Indeed, the latest iteration of dietary guidelines, the Eatwell Guide (see main story) has a lower environmental impact than its predecessor, the Eatwell Plate, and a far lower one than current consumption patterns. But analysis by the Carbon Trust shows it won’t take us anywhere near the kinds of greenhouse gas cuts required to meet the commitments within the Climate Change Act.
“Progress on healthy sustainable diets “has been intermittent and there has been a lack of continuity related to changes in government”, the authors noted in a section focused on the UK, as they highlighted how specialists groups have been formed and dissolved at an alarming rate.
The Sustainable Development Commission and the Council of Food Policy Advisors were both dissolved in 2010, while the Green Food Project initiated by the coalition government has disappeared without trace.
The GFP offered a glimmer of hope (as reported by Footprint). A lot
of the focus during the working groups was on meat consumption
– whether we should be looking at all meats and how to phrase the change needed, “moderation” or “reduction”. Perhaps the whole thing is too controversial? From the outset, DEFRA pitched its role firmly as “enabler” rather than “owner” of the principles that emerged (one of which was to moderate meat intake).
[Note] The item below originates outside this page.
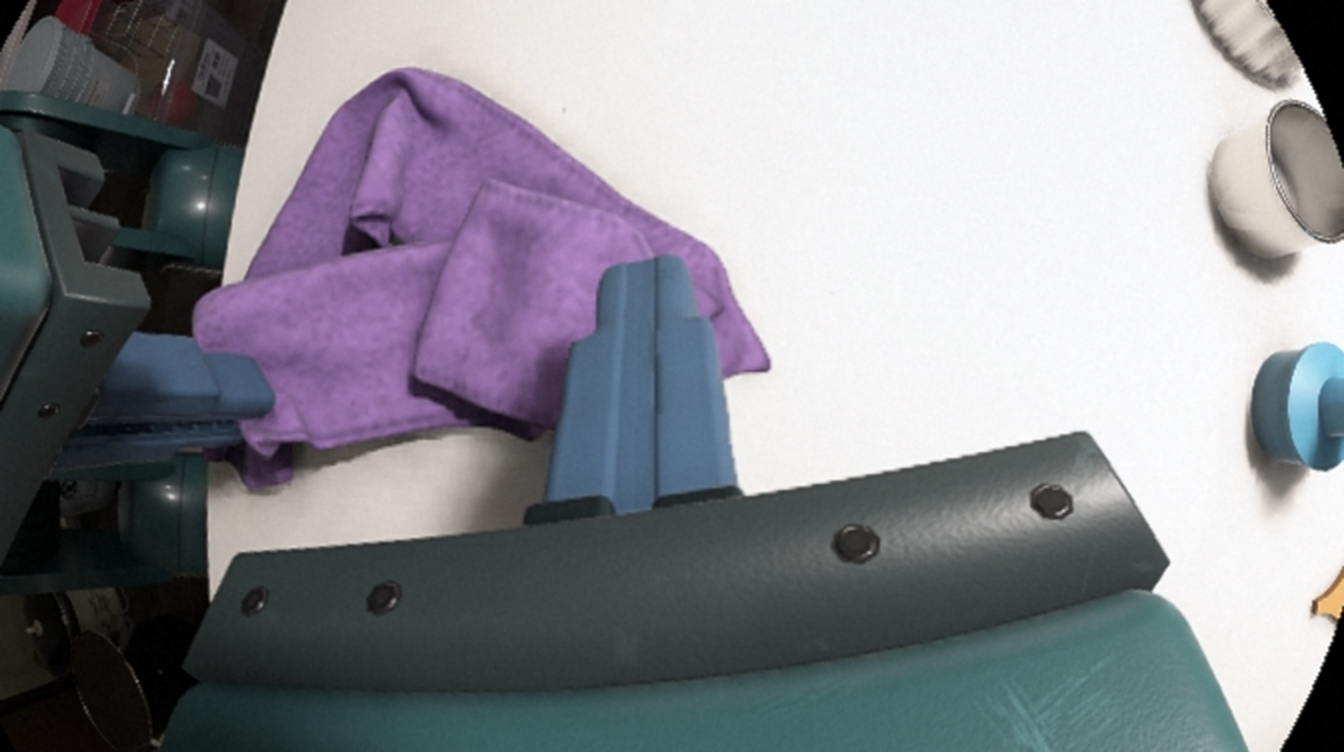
FCRN’s experts picked up similar ambiguity even in the four pioneers of food-based dietary guidelines. The advice given on meat often lacks specificity,” they noted.
Sweden is one country that has taken things to another level, however. Its April 2015 update embraces environmental considerations from
the outset, said FCRN, highlighting this statement: “What you eat isn’t just important to your own personal wellbeing; it’s important to the environment as well.”
And then there’s the detail. The Swedish National Food Agency (NFA) sets out nine themes and for each there are recommended actions, ways to achieve them, and then the health and environmental implications.
The advice ends with a “one minute advice” section, but there’s plenty of detail too, with the NFA even tackling some of the more nuanced advice, including the “positive environmental impacts of free range beef and lamb” and the lower environmental impact of high fibre vegetables compared to salad greens.
The intention is to track any changes in consumption that come from the guidelines, but this will be far from easy or conclusive. Indeed, food-based dietary guidelines are just a first baby step – an official perspective of what “good diets look like”, said FCRN’s Tara Garnett.
“No one in their right mind would say that once you have the guidelines in place, problem solved. But they have a role to play in providing a statement of intent – a vision of what ‘good’ looks like – which should then inform subsequent policies and actions,” she explained.
Indeed, to have a real impact on food consumption patterns the guidelines must have clear links to food policies that are actually implemented, such as school and hospital meals, public procurement, advertising regulations and industry standards.